À peu de chose près, le conseil départemental aurait pu élire ce 1er juillet sa première femme présidente en la personne de Maymounati Moussa Ahamadi. Mais c’était sans compter le retournement de veste de certains élus dans les dernières heures précédant le scrutin. Finalement, c’est le vice-président en charge des finances sous l’ancienne mandature, Ben Issa Ousseni, qui remporte la victoire 14 voix contre 12. Récit d’une matinée qui rappelle à quel point la politique à Mayotte n’a pas d’égale en France.

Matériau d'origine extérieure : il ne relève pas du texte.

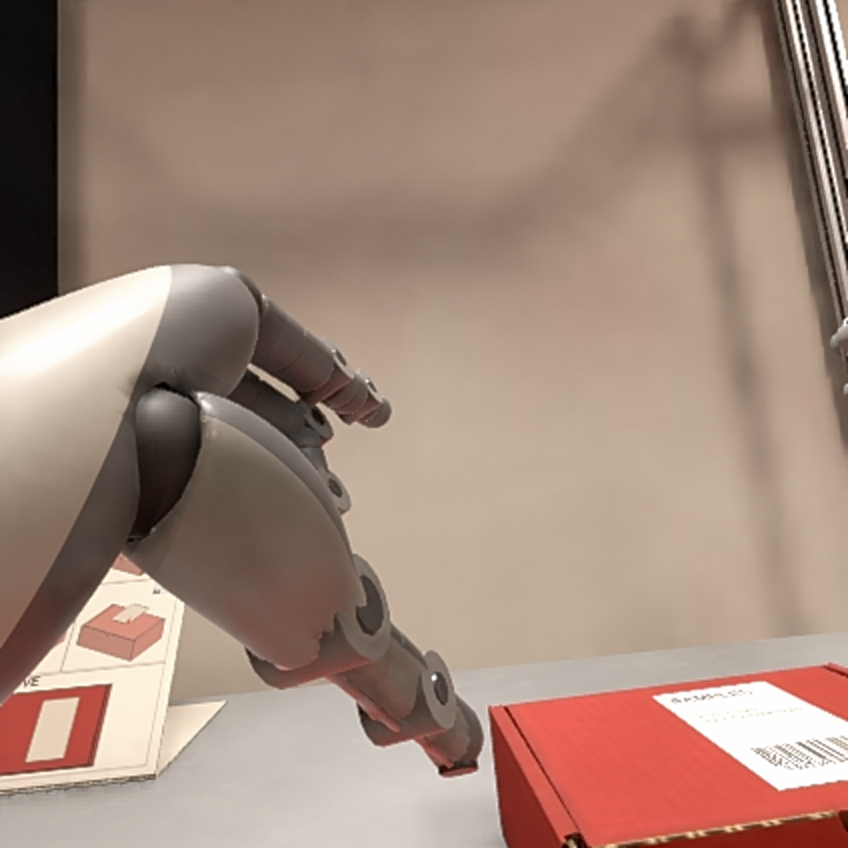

« On l’a fait ! La droite reste au pouvoir ! » À la lecture du 26ème et dernier bulletin de vote, Abdoul Kamardine, élu dans le canton de M’Tsamboro, ne peut cacher sa joie à l’annonce de la victoire de Ben Issa Ousseni. L’ancien vice-président en charge des finances sous la mandature de Soibahadine Ibrahim Ramadani succède à son mentor, au nez et à la barbe de Maymounati Moussa Ahamadi. « La démocratie a parlé… », avoue, quelques minutes après le dépouillement, celle qui avait remporté sa place dans l’hémicycle au soir du premier tour sur Dzaoudzi-Labattoir. Si la directrice de la chambre régionale de l’économie sociale et solidaire la joue fair-play à l’égard de son adversaire, elle analyse tout de même ce résultat final avec une certaine amertume : « Peut-être que Mayotte n’est pas encore prête à avoir une femme à la tête de son territoire. »

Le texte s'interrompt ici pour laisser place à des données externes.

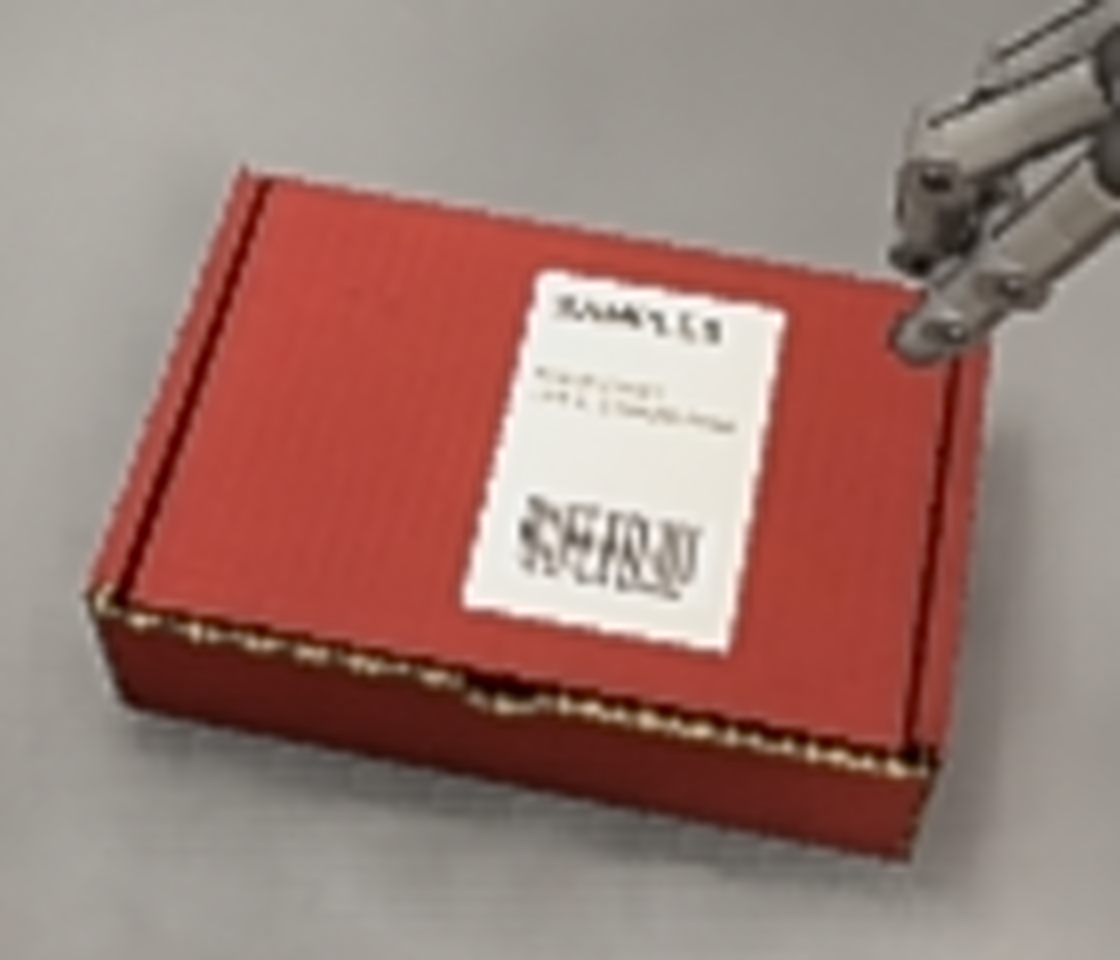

En face, la coalition de droite et de centre-droite, porté par 14 voix contre 12 pour l’opposition, exulte. Les scènes de liesse et les embrassades se multiplient. À l’image de Rossette Vitta et Madi Velou qui se ruent vers le nouveau chef de l’exécutif pour lui tomber dans les bras. « C’est une première dans l’histoire de Mayotte depuis l’avènement de la décentralisation que nous avons une majorité cohérente. Au lendemain de cette séance de droit, il va falloir construire le projet de mandature et fixer un cap », récapitule le duo de Zouhourya Mouayad Ben. Le programme territorial annoncé par Les Républicains durant la campagne risque de revenir sur un coin de table, histoire de poser quelques bases pour les six prochaines années.

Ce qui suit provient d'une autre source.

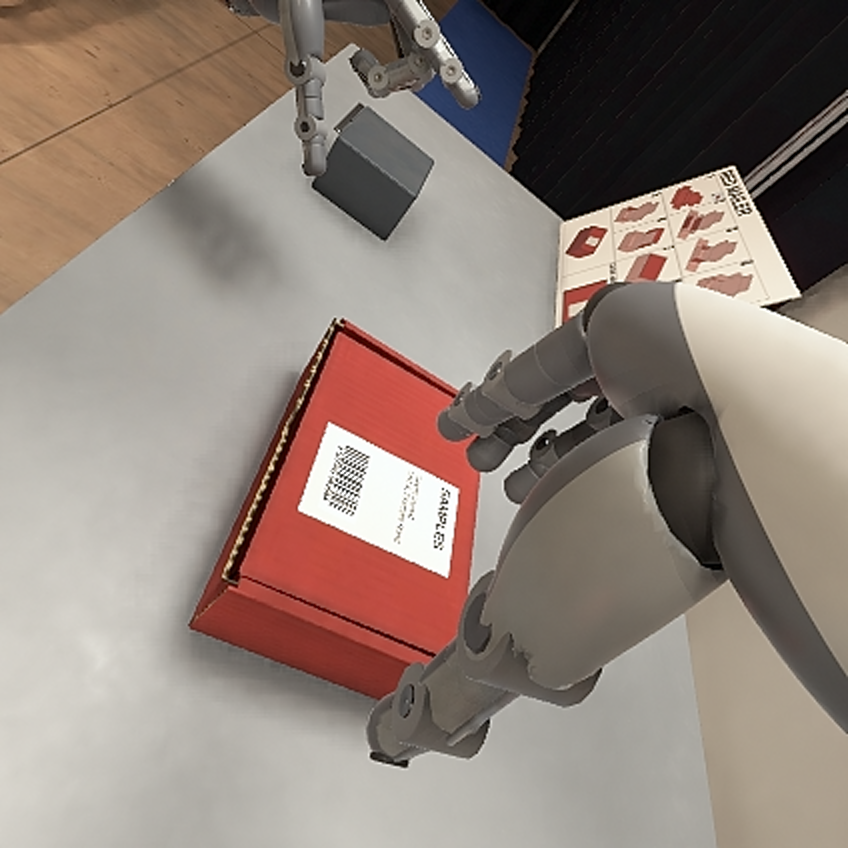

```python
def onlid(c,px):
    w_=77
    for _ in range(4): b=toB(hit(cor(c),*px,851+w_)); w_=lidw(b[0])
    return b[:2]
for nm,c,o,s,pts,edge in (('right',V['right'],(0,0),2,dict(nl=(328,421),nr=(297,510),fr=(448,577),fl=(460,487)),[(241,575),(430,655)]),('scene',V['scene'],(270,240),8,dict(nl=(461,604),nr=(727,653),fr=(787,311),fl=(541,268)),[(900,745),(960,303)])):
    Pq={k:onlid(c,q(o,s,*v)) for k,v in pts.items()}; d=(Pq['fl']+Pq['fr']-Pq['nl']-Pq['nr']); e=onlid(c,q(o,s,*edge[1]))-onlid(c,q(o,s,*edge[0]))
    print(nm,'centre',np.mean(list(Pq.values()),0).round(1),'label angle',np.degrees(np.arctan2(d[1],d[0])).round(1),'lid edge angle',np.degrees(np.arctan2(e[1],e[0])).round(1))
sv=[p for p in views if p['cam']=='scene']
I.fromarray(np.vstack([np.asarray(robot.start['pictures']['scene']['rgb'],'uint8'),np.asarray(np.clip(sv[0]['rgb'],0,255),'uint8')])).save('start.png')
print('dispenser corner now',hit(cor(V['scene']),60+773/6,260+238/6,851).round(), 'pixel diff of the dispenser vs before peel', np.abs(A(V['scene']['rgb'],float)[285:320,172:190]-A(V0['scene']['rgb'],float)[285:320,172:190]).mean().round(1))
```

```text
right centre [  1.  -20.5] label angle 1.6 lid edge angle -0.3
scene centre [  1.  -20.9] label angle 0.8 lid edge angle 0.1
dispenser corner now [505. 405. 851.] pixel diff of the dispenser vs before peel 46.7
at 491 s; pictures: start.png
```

« Un véritable capharnaüm »

Pourtant, dix heures encore avant le dépouillement, aucune majorité claire et précise ne se dégageait… « Je ne sais pas si nous sommes dans la surprise. En tout cas, l’organisation pour arriver jusque-là a été un véritable capharnaüm », se désole Mansour Kamardine, abasourdi de toujours constater que « les puissances visibles de l’argent s’immiscent dans le jeu démocratique et prennent en otage le conseil départemental ». Et modifient ainsi à leur guise un échiquier politique fébrile tout au long des quatre derniers jours. Dans sa ligne de mire ? Ida Nel, pistée lors de visites domiciliaires nocturnes, qui « a contacté les environnements des conseillers » pour arracher ces derniers des griffes de son groupe. « Je demanderai de nous pencher très sérieusement sur l’intérêt de Mayotte vis-à-vis du port de Longoni. Il en va de l’économie de ce territoire. » Des accusations lourdes de sens qui risquent de faire couler beaucoup d’encre !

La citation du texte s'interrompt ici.